German composer of contemporary classical music

Ingrid Stölzel (/de/; born 14 January 1971) is a German, U.S.-based composer of contemporary classical music. She has received critical acclaim for her vocal, chamber, and orchestral compositions.

==Biography==

Ingrid Stölzel was born in Karlsruhe, Germany in 1971. She holds degrees in music from the University of Missouri, Kansas City, Conservatory of Music and Dance (Doctorate of Musical Arts in Composition; Bachelor of Music) and the University of Hartford - Hartt School of Music (Master of Music in Composition).

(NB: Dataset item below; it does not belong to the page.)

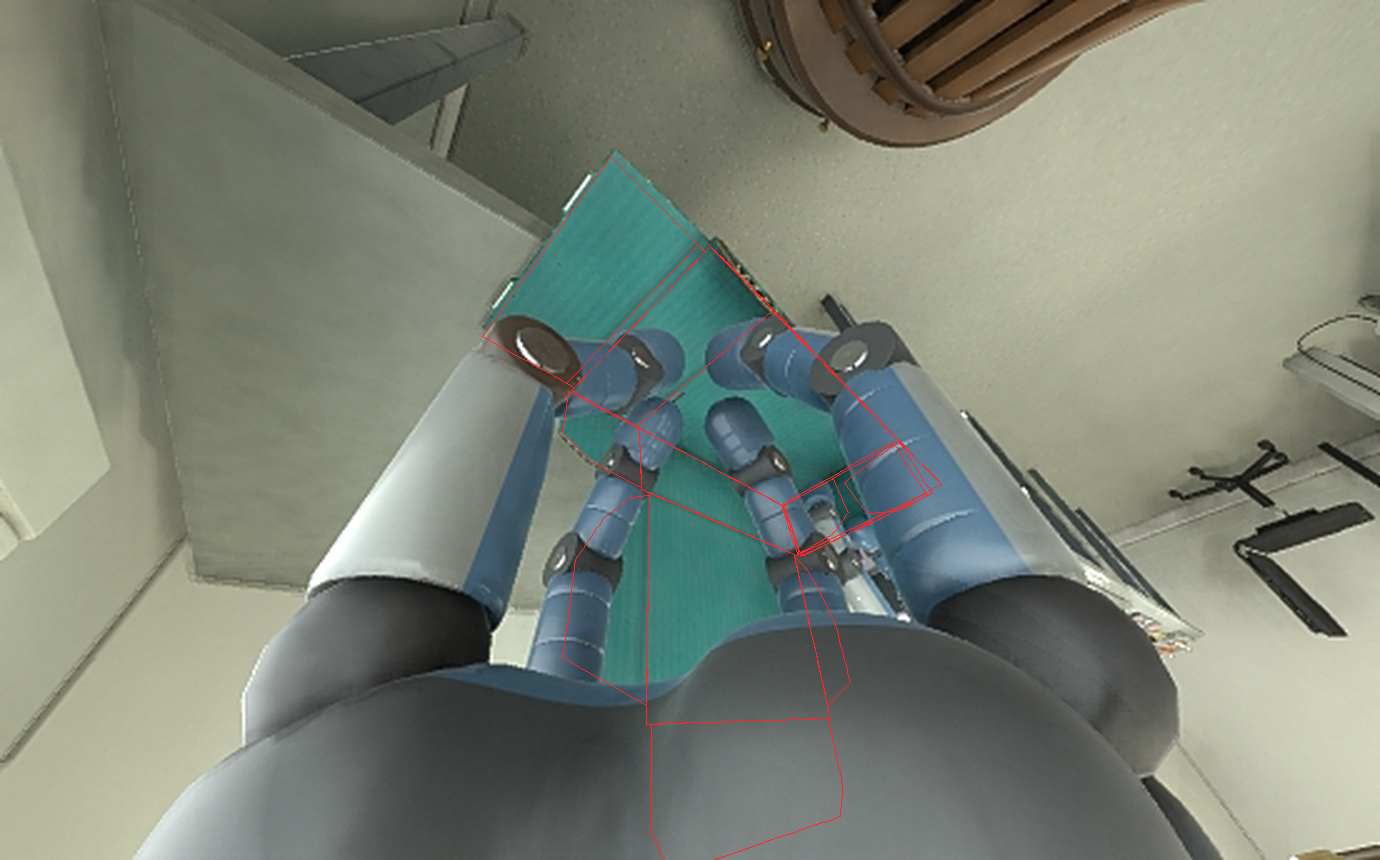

Her principal composition teachers include Robert Carl, James Mobberley, James Sellars, Chen Yi and Zhou Long. Stölzel is Associate Professor of Music Composition at the University of Kansas School of Music in Lawrence, Kansas

==Music==
Composer Ingrid Stölzel has been described as having “a gift for melody”(San Francisco Classical Voice) and “evoking a sense of longing” that creates “a reflective and serene soundscape that makes you want to curl up on your windowsill to re-listen on a rainy day.” Her music has been described as “tender and beautiful” (American Record Guide) and as creating a “haunting feeling of lyrical reflection and suspension in time and memory” (Classical-Modern Review). At the heart of her compositions is a belief that "music can create profound emotional connections with the listener."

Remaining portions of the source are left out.